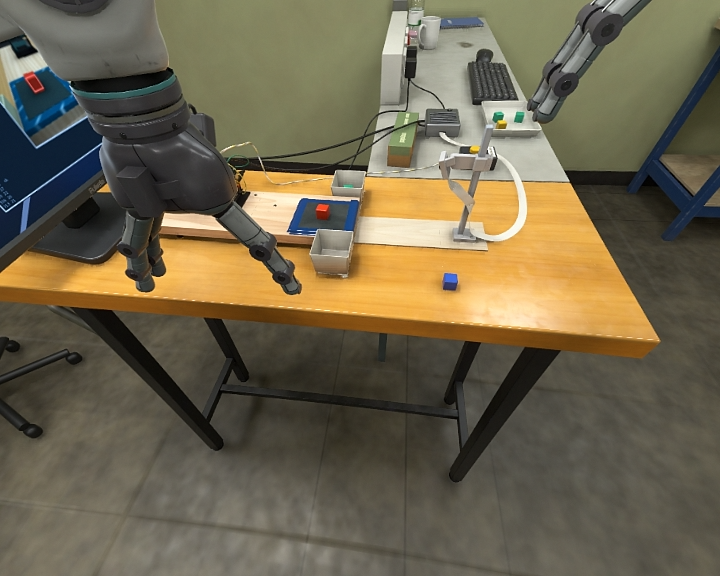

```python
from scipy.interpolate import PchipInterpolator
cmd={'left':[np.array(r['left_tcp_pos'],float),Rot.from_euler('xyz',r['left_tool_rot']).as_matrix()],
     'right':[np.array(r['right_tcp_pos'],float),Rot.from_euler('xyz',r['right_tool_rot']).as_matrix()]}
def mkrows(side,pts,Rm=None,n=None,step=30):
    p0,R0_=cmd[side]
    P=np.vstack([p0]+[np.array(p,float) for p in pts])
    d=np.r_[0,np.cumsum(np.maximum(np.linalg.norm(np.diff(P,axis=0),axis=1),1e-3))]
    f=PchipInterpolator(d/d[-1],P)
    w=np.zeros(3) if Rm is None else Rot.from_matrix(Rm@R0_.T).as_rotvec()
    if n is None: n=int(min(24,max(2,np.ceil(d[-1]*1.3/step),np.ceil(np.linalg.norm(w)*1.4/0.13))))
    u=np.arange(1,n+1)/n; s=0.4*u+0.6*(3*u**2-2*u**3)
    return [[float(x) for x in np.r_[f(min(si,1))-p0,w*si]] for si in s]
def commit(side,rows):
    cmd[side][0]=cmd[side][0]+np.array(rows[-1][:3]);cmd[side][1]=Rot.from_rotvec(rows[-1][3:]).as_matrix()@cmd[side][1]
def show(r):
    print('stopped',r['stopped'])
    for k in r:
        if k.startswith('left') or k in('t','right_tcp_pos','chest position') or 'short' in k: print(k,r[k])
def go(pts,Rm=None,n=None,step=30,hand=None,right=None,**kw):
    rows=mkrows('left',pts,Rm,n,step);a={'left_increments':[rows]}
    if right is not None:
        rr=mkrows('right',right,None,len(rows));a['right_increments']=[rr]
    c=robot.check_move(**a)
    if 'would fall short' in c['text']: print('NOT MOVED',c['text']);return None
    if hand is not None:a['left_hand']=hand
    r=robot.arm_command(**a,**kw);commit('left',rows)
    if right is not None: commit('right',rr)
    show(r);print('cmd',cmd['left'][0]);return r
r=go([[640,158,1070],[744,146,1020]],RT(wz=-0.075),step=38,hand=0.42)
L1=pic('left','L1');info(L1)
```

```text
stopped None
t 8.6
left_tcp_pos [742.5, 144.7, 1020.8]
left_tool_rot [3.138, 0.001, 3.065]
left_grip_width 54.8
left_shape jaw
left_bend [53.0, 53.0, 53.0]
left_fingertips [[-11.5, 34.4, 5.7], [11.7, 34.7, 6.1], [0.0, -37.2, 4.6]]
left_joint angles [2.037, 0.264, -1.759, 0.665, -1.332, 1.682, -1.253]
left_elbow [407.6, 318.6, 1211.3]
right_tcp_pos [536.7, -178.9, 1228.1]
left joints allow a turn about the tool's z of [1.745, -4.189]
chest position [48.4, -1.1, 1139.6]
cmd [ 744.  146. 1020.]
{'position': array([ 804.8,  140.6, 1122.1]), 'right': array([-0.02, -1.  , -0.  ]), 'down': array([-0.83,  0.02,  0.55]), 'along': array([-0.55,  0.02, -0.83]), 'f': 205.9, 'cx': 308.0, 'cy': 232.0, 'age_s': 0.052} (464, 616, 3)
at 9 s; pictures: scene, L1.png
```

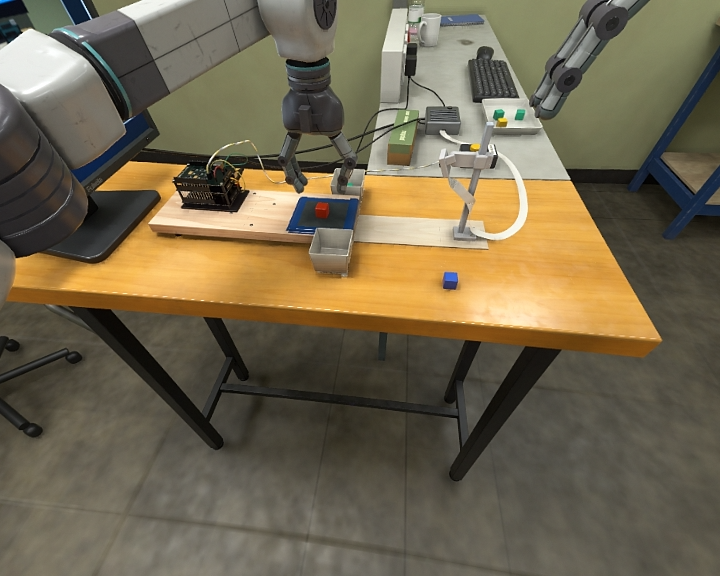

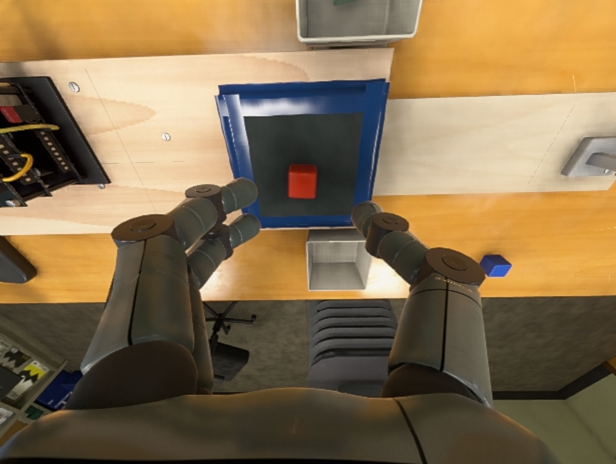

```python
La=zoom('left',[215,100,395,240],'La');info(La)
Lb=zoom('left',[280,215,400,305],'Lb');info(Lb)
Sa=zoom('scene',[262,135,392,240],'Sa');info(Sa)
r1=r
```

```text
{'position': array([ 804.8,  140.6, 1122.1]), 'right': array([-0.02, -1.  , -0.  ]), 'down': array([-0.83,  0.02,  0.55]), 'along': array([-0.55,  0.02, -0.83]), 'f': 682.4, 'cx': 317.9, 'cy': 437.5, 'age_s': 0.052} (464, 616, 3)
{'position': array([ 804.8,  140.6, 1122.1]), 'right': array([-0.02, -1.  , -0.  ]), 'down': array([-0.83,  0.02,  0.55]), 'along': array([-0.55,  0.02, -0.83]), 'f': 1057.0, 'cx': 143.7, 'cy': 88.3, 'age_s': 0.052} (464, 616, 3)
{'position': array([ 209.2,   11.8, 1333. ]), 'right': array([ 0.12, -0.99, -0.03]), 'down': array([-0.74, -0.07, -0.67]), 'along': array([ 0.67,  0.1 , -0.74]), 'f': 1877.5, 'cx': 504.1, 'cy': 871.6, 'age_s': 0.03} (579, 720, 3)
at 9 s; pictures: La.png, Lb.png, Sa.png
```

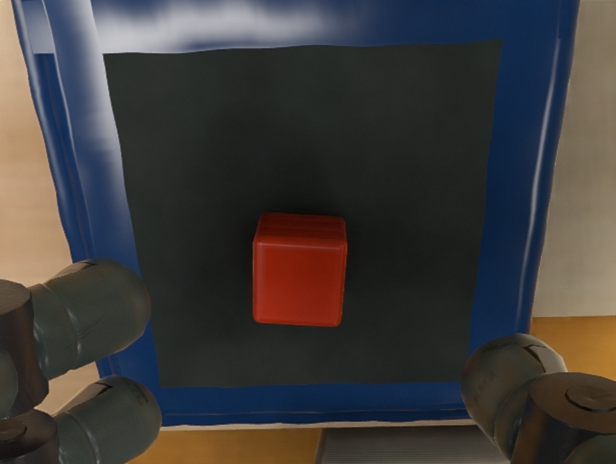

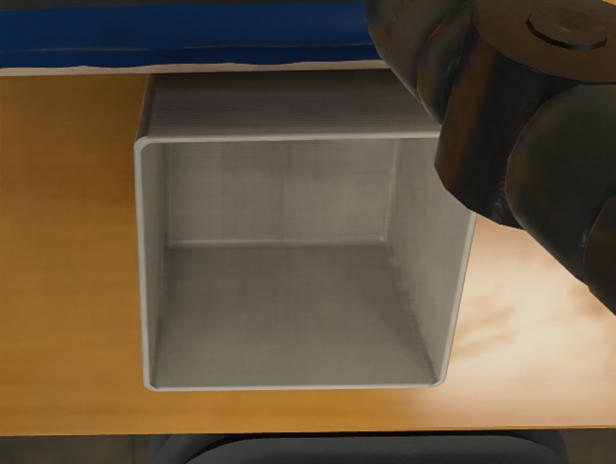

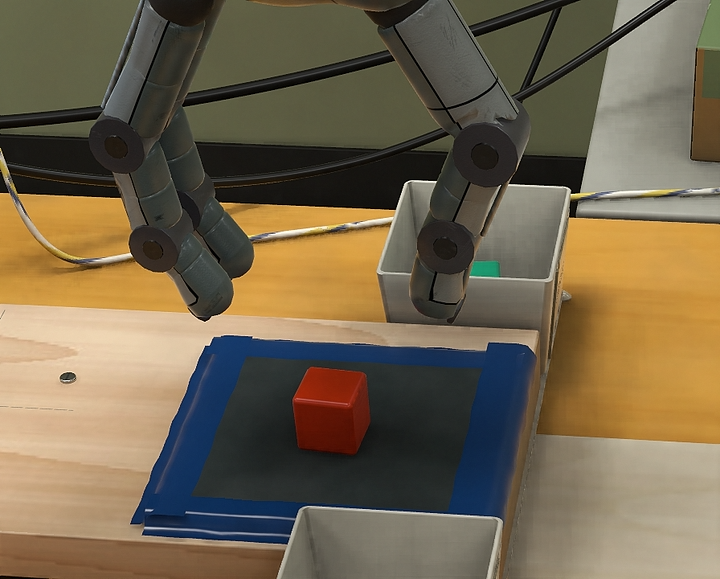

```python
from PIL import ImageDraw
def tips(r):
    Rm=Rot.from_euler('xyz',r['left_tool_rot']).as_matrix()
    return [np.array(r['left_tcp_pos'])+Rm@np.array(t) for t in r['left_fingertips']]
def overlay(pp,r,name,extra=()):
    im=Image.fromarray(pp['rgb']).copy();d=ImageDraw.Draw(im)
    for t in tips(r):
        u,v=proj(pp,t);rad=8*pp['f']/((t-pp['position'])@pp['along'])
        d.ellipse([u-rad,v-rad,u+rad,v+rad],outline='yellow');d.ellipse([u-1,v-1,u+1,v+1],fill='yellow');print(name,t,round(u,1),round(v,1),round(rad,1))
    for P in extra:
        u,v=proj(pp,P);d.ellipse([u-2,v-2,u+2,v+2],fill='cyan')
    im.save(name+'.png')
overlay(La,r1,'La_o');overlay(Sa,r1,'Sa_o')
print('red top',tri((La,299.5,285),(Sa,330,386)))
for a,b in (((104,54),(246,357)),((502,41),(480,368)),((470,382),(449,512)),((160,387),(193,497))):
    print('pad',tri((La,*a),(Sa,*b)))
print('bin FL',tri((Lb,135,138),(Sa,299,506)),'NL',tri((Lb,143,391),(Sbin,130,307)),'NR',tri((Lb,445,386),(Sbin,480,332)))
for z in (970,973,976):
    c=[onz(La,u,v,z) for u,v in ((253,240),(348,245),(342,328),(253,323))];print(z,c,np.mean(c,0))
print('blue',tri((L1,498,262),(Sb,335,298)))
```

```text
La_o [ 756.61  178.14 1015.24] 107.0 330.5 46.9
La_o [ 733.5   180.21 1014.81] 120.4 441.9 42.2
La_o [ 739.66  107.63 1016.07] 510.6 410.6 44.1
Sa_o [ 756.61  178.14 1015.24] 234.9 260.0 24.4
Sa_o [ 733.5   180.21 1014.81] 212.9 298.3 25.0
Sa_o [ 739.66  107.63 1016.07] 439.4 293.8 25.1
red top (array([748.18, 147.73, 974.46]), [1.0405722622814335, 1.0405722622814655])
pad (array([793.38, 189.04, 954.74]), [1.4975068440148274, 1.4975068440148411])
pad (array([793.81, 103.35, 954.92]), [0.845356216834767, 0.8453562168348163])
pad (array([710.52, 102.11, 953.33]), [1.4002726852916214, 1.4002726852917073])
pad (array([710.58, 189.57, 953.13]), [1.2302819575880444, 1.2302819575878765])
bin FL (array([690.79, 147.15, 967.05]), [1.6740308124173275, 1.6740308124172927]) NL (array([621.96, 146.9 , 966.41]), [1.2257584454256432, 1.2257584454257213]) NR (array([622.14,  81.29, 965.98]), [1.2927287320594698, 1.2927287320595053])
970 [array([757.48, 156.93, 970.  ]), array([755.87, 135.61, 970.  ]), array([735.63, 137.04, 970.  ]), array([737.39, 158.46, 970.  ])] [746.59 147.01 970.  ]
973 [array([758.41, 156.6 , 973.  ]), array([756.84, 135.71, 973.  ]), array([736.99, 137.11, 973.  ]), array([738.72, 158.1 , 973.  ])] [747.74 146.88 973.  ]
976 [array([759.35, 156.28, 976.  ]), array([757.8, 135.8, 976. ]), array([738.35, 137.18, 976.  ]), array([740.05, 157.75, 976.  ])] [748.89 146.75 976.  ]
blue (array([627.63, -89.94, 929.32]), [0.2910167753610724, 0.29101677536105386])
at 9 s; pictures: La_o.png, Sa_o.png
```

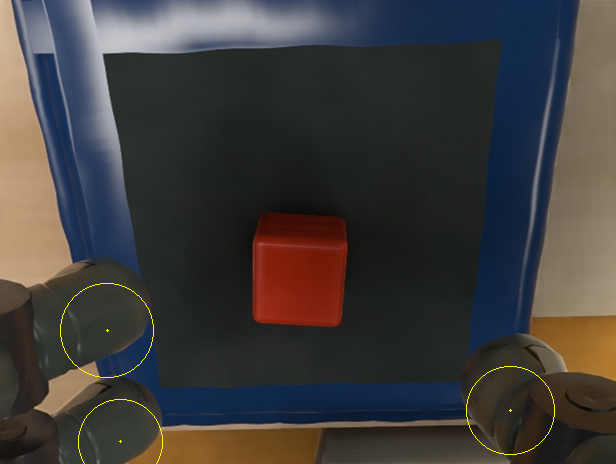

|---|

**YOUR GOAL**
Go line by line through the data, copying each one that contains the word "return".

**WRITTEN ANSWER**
    return [[float(x) for x in np.r_[f(min(si,1))-p0,w*si]] for si in s]
    if 'would fall short' in c['text']: print('NOT MOVED',c['text']);return None
    show(r);print('cmd',cmd['left'][0]);return r
    return [np.array(r['left_tcp_pos'])+Rm@np.array(t) for t in r['left_fingertips']]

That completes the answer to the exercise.